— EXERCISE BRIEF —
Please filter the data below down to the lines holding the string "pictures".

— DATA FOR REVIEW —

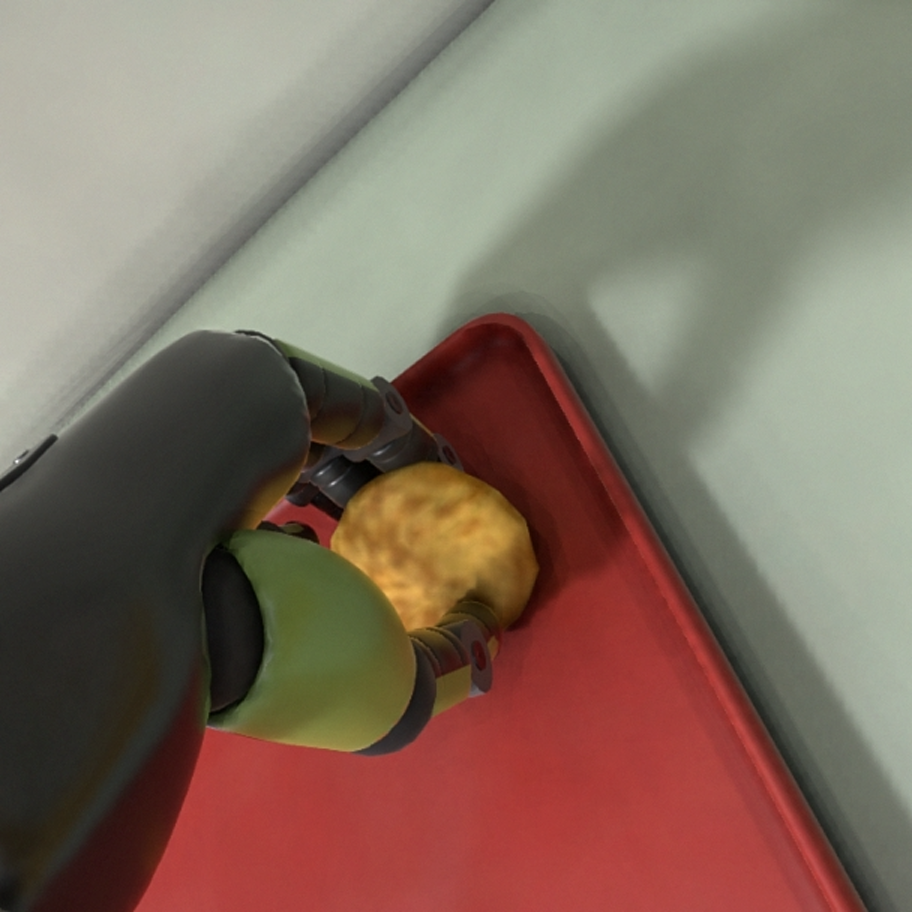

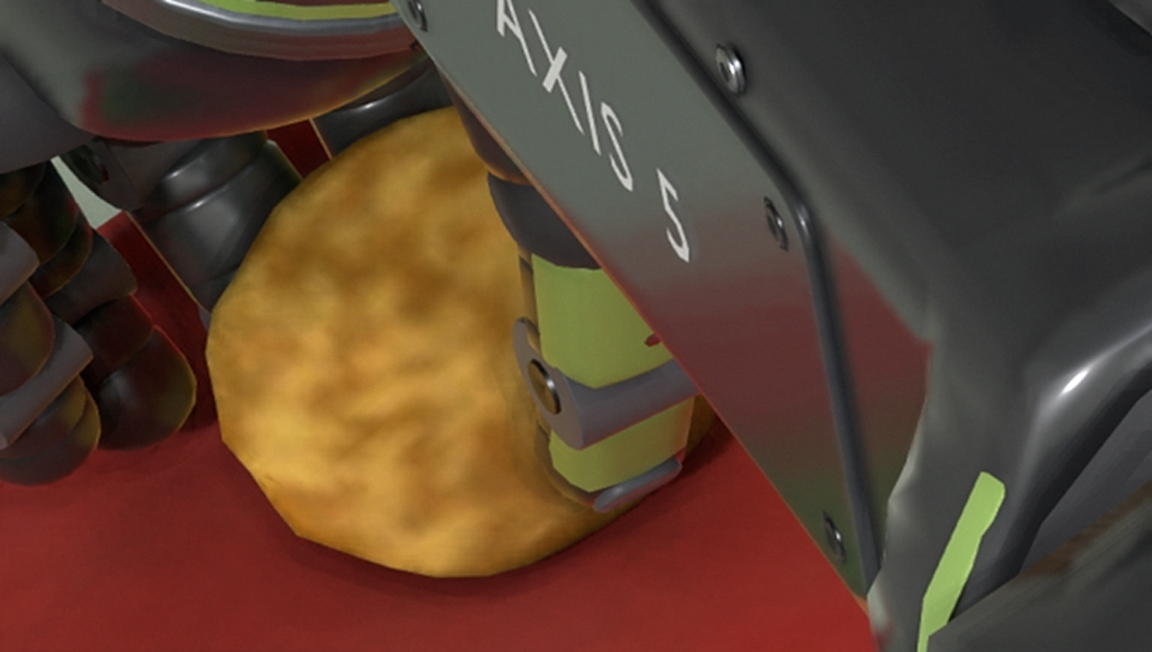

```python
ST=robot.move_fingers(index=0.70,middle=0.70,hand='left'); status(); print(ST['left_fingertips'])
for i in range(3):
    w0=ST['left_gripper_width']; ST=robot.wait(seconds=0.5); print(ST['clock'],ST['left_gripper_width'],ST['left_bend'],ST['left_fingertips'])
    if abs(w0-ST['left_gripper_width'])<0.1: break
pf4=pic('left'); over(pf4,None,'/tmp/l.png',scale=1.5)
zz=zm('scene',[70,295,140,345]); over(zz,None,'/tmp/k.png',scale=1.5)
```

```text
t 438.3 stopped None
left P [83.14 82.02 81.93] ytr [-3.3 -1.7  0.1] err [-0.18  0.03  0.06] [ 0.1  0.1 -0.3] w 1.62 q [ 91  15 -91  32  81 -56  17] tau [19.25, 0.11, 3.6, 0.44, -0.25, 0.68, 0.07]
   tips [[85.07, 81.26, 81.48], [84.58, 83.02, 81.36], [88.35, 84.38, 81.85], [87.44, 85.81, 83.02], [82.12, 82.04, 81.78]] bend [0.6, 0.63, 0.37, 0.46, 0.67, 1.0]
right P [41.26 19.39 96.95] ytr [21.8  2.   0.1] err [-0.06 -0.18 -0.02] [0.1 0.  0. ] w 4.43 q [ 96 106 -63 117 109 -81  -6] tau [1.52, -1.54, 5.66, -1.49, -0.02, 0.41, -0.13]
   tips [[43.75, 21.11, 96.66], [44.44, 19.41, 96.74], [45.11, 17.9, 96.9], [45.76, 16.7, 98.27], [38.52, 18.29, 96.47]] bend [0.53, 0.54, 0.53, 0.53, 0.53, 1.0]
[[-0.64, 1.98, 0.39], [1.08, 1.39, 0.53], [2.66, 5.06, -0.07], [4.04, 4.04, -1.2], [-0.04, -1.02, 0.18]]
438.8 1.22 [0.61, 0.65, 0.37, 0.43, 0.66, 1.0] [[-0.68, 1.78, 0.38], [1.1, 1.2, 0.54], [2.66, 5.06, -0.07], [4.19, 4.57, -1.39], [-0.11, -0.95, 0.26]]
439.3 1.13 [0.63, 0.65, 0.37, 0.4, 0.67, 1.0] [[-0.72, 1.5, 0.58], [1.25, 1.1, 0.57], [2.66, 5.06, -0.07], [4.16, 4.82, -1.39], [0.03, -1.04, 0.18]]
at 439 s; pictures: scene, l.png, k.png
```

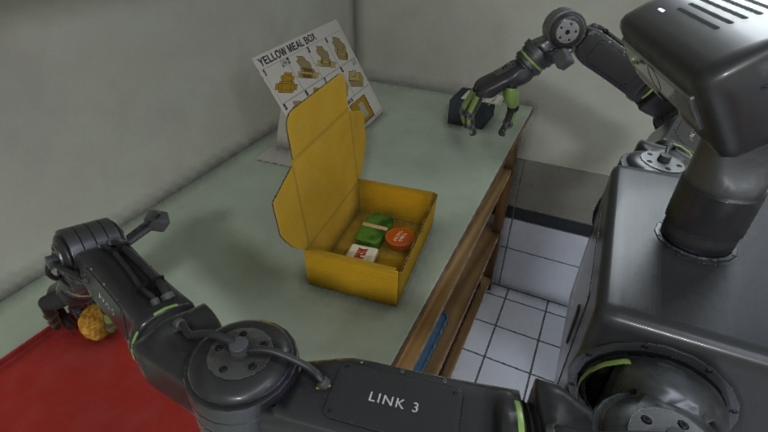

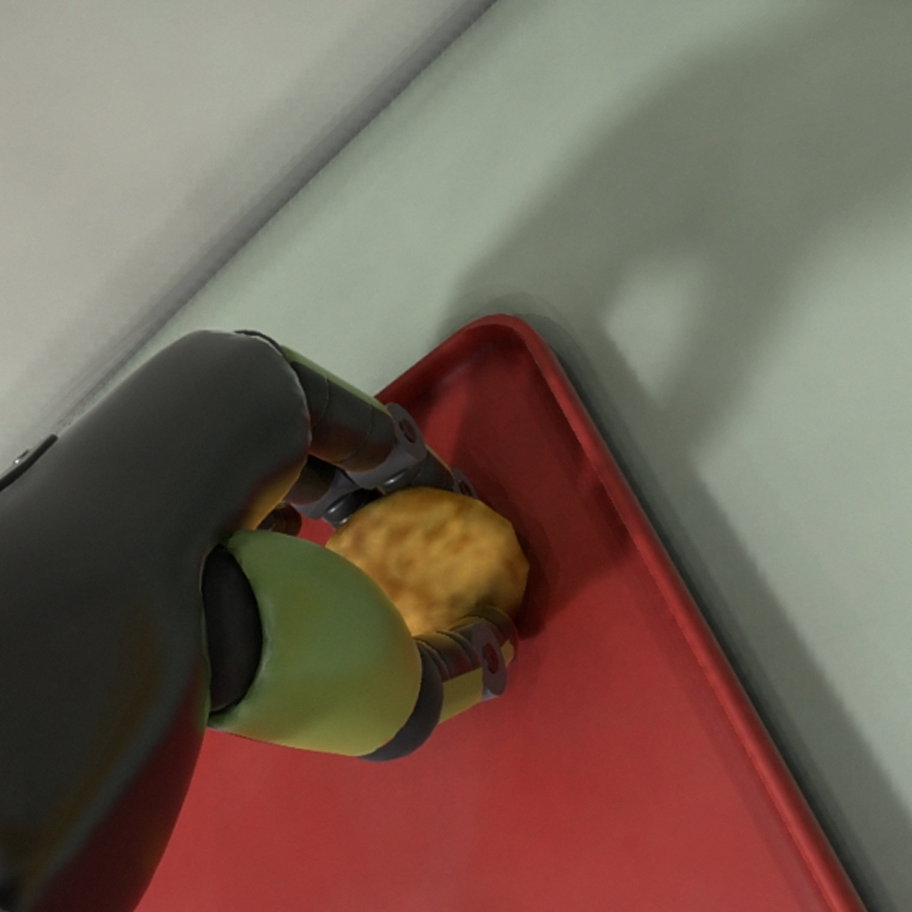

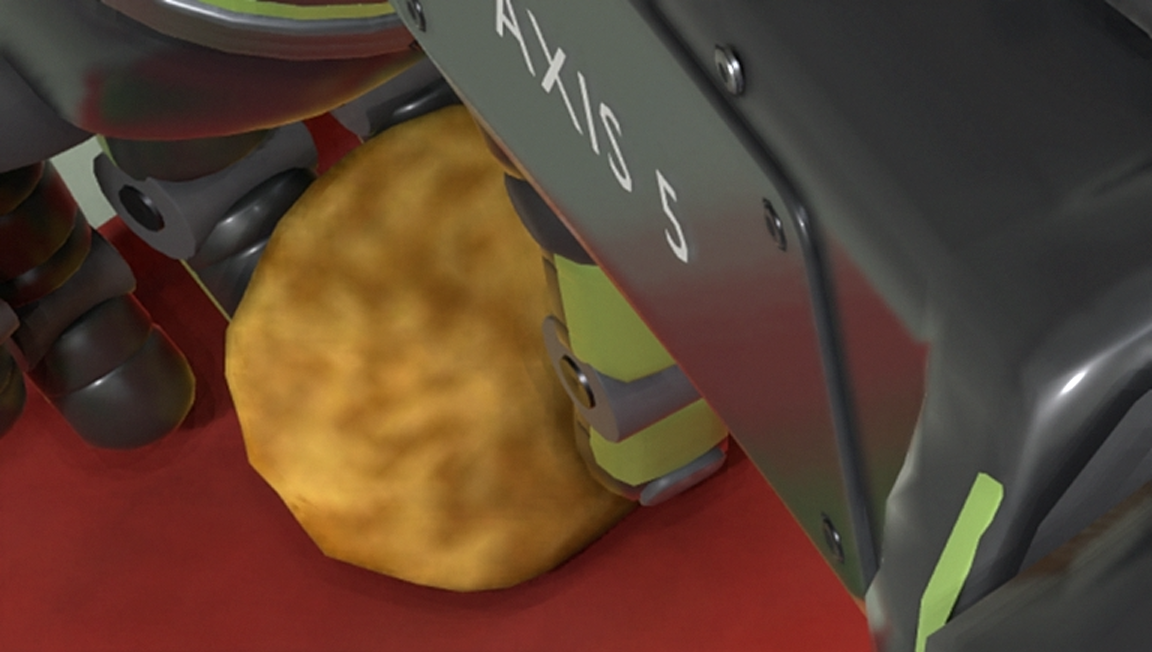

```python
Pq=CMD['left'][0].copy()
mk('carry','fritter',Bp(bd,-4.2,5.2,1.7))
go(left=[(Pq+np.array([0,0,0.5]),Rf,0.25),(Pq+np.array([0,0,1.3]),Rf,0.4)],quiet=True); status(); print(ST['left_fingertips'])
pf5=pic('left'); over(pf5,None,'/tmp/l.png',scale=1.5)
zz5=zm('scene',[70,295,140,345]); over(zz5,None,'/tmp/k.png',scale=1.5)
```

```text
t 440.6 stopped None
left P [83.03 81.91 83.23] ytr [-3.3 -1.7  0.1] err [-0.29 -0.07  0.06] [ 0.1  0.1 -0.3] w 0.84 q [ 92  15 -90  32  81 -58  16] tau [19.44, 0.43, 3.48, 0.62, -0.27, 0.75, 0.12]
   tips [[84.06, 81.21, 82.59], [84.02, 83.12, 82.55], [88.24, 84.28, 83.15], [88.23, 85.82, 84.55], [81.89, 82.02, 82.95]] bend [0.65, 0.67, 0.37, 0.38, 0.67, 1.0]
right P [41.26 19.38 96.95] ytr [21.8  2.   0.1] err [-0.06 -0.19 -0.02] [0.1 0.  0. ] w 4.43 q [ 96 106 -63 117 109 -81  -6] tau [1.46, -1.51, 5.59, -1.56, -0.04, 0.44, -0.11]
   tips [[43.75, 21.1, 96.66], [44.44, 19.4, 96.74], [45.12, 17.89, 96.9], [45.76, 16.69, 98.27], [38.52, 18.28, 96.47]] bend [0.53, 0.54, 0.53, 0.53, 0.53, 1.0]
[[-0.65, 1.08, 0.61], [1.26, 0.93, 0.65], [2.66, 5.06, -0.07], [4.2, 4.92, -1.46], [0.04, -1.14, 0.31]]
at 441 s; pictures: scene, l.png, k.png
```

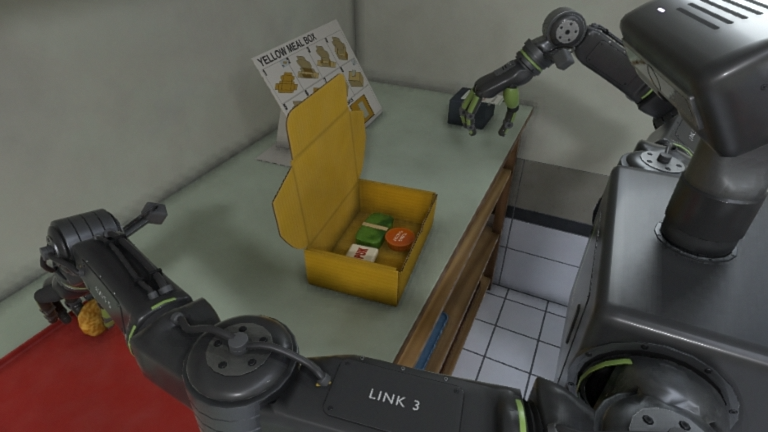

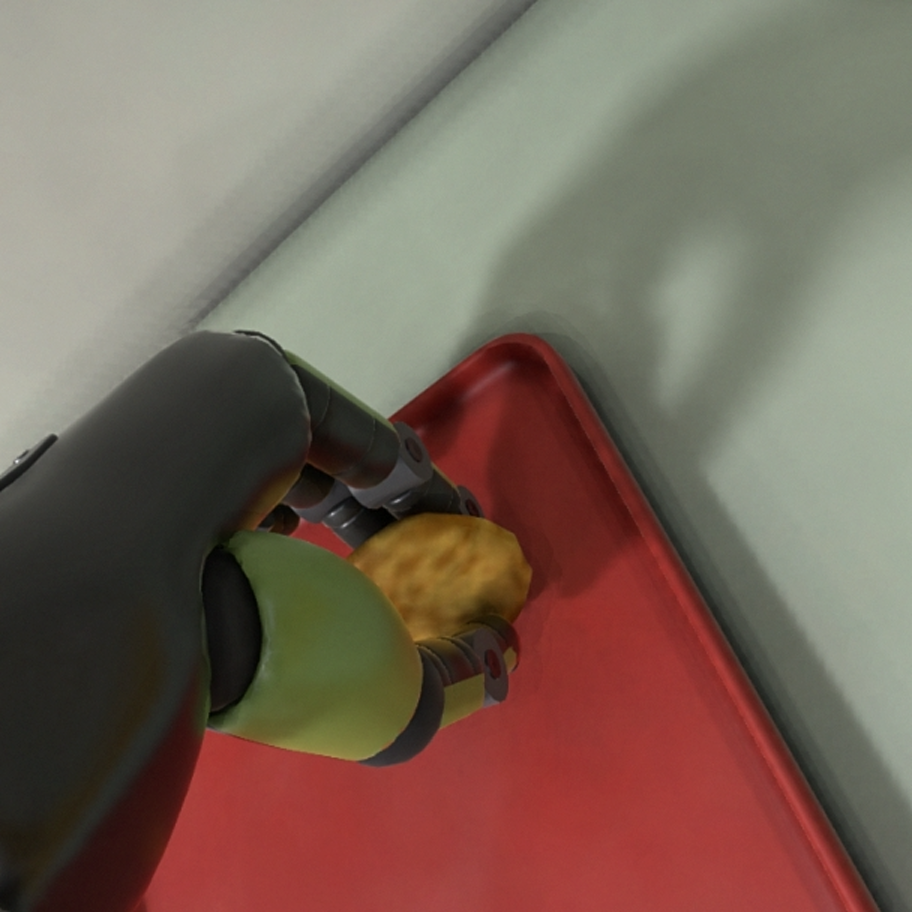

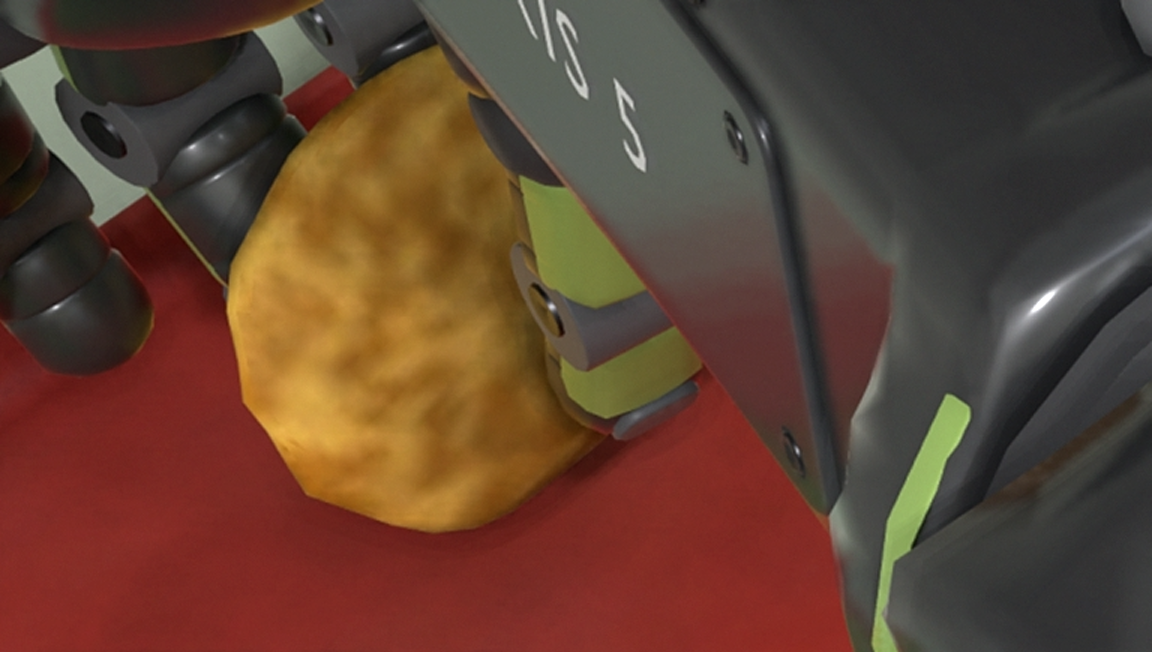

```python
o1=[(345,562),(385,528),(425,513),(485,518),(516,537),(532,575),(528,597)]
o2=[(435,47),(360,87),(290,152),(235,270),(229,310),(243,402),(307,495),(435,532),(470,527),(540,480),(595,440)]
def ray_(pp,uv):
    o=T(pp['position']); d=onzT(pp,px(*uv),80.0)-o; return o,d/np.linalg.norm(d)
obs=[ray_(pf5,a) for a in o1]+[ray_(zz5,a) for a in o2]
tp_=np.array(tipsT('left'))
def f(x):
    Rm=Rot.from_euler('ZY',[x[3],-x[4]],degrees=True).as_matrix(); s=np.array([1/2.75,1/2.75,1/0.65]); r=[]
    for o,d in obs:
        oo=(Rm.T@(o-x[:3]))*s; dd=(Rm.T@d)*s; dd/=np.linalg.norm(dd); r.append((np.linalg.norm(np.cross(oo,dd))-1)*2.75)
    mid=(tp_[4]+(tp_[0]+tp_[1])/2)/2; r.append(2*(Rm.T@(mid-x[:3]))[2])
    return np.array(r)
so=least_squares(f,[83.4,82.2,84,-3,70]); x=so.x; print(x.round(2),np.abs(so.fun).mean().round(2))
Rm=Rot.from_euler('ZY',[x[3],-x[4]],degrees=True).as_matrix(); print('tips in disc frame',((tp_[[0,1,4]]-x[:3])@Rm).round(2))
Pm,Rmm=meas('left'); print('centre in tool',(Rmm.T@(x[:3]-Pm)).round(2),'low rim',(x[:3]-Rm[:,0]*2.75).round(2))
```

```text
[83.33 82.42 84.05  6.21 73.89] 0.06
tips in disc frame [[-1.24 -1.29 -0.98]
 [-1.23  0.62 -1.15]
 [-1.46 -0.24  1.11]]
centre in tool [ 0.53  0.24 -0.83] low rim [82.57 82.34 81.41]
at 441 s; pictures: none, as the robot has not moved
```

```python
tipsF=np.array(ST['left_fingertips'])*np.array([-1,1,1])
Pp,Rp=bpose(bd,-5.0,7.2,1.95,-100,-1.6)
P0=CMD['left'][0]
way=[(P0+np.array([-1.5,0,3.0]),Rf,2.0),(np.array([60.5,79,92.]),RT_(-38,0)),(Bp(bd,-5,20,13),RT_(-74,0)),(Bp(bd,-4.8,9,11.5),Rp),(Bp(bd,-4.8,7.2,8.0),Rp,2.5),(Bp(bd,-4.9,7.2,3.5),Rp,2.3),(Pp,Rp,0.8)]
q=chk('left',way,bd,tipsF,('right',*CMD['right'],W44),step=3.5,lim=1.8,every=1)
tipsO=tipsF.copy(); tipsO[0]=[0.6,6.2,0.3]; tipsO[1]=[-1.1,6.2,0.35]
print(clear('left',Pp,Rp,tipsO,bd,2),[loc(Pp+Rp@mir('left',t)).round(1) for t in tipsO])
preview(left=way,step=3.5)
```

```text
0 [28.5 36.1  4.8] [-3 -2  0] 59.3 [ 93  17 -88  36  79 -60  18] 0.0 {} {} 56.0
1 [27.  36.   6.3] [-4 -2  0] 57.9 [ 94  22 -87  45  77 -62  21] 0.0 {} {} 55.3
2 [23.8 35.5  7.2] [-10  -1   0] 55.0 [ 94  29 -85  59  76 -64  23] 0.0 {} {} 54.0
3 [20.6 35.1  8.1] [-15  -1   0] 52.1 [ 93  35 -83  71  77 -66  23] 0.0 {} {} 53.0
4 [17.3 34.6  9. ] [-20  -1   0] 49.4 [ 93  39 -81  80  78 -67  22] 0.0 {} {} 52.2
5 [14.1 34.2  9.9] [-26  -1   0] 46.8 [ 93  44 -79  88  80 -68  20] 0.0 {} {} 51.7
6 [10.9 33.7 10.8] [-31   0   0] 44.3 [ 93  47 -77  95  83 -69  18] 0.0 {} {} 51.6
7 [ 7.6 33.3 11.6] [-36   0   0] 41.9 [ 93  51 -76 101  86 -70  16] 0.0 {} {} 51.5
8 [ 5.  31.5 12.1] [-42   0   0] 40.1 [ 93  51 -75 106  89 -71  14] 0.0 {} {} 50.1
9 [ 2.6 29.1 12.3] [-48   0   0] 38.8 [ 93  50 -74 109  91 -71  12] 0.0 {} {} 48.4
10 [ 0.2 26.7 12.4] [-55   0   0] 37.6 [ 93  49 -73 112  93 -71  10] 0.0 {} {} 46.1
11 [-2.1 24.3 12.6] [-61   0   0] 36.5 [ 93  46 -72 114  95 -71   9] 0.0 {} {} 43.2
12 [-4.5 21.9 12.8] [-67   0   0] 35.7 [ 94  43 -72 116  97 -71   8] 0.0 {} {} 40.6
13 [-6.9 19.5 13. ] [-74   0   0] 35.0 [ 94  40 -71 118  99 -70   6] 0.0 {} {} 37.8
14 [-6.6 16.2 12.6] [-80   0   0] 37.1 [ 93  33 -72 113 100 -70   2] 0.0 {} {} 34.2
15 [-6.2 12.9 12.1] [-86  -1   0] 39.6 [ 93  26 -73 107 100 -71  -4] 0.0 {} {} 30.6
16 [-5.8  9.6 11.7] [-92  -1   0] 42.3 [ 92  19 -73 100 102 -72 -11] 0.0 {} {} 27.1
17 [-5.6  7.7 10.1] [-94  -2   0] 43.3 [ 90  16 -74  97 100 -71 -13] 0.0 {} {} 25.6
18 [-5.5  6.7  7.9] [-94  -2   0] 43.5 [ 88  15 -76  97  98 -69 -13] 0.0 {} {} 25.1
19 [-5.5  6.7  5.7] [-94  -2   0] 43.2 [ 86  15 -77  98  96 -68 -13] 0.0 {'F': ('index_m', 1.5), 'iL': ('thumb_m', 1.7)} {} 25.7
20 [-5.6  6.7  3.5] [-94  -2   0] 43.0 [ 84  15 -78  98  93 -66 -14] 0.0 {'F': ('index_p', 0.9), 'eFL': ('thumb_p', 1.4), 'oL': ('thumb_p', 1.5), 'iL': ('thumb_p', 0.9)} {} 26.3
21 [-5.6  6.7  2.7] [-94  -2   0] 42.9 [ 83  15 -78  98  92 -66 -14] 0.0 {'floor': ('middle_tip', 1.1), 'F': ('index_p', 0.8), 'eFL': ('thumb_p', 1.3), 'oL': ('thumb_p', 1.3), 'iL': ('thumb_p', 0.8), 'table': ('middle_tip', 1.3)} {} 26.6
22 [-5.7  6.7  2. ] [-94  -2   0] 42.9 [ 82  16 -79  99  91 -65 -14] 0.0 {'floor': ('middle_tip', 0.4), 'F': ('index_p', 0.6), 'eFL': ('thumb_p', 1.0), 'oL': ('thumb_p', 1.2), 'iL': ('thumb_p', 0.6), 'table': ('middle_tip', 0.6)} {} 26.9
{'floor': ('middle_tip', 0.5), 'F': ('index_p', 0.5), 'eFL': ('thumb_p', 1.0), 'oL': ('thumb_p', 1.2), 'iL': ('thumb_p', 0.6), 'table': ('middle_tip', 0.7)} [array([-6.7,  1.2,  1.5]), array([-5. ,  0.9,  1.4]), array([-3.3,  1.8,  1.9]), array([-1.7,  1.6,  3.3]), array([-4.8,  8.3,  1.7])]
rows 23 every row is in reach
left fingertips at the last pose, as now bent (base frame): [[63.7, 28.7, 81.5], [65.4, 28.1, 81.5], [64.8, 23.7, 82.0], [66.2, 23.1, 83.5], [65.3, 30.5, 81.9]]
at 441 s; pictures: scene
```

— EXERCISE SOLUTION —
at 439 s; pictures: scene, l.png, k.png
at 441 s; pictures: scene, l.png, k.png
at 441 s; pictures: none, as the robot has not moved
at 441 s; pictures: scene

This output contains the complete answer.